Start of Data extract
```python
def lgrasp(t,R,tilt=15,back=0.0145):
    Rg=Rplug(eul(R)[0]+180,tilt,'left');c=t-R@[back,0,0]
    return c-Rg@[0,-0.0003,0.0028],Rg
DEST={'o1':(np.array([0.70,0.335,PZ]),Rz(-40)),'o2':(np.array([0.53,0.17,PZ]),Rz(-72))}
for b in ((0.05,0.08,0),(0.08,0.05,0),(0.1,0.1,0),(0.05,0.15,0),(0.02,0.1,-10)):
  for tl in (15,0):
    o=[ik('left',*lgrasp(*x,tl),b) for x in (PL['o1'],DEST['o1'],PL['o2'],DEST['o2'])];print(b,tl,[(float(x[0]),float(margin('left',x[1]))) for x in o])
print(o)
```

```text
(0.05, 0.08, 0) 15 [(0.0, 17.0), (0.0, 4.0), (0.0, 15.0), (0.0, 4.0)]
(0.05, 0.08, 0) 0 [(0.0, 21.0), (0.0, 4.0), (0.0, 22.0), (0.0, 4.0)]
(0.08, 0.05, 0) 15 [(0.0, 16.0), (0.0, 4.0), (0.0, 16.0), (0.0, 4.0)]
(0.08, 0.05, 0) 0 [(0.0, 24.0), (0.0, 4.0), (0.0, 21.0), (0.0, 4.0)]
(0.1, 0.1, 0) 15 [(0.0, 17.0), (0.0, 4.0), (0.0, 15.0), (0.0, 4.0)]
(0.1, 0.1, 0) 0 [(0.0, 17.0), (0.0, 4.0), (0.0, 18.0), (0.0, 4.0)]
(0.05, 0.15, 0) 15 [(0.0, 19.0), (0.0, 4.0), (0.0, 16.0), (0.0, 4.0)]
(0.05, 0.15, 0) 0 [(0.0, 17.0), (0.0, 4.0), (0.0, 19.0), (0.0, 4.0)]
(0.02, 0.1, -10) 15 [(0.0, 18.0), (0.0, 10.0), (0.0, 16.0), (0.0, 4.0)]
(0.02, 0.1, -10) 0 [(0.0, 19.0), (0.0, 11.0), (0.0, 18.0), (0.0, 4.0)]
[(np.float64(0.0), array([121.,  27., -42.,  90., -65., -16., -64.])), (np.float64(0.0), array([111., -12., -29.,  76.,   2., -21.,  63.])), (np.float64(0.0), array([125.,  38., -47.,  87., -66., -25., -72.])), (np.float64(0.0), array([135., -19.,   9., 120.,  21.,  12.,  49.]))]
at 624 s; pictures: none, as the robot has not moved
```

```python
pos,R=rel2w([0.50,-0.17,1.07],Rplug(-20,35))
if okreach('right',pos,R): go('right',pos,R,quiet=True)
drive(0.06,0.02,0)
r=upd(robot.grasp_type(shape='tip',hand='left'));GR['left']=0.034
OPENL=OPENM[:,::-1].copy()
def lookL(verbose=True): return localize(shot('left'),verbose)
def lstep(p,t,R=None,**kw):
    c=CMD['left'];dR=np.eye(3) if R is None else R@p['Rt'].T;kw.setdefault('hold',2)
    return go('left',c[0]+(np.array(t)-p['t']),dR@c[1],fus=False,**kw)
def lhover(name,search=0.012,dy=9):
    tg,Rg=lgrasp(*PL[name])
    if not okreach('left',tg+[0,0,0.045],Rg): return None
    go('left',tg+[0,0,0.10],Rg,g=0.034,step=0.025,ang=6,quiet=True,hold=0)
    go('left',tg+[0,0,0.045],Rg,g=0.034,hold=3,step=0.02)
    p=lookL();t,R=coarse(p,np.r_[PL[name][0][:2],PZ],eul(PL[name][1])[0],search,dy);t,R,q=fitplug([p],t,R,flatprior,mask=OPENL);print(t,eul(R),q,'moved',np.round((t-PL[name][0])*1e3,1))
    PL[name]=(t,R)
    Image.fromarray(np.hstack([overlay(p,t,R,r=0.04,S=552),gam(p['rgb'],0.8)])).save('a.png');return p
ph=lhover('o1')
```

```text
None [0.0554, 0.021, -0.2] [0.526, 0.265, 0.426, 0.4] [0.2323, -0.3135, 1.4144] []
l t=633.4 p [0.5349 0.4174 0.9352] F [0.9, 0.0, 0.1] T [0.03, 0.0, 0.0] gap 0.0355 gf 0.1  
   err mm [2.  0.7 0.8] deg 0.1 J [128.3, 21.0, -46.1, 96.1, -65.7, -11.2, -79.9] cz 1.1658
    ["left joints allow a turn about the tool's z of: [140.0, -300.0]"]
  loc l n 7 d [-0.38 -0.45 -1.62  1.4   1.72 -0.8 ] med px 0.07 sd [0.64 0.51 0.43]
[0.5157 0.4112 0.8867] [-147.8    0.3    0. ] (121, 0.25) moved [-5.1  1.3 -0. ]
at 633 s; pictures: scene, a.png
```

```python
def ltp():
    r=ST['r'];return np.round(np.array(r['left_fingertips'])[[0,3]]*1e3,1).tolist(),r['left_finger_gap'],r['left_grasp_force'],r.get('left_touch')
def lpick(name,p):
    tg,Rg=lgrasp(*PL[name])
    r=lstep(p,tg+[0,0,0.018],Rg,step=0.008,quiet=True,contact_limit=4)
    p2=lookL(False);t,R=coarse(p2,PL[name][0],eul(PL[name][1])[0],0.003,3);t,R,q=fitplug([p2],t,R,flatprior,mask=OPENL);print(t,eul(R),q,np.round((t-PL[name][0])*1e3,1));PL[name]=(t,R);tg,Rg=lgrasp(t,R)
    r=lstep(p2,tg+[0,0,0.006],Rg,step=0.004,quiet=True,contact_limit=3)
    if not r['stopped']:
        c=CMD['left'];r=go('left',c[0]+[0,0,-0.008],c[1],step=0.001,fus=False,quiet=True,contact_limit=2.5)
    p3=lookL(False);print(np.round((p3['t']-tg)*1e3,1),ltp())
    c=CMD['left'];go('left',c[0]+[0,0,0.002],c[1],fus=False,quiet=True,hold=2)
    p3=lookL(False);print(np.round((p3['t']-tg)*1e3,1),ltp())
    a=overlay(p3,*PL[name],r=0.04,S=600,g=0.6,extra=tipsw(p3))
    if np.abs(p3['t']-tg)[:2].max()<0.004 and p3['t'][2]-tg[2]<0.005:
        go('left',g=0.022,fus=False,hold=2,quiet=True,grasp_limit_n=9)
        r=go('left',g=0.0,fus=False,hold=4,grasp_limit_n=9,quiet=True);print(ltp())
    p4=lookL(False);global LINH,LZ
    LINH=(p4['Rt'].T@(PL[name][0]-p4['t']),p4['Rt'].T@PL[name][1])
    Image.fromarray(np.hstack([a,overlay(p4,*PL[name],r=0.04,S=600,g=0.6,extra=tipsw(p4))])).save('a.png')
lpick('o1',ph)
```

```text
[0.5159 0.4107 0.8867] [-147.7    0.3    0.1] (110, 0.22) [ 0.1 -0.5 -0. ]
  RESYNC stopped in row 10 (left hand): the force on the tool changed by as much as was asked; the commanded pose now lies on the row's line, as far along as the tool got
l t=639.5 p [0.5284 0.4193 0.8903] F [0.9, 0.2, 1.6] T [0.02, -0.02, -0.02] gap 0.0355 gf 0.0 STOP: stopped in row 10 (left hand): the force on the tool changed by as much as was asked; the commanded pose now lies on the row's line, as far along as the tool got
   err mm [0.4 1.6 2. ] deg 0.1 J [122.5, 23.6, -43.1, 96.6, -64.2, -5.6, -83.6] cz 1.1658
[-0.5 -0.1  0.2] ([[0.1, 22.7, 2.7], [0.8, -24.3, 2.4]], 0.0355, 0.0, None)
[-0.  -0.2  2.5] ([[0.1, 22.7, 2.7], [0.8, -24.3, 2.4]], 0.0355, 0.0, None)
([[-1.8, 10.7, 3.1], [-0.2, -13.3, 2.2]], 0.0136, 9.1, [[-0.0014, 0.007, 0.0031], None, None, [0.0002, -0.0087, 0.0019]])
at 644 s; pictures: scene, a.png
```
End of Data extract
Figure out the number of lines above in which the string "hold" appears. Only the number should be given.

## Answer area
6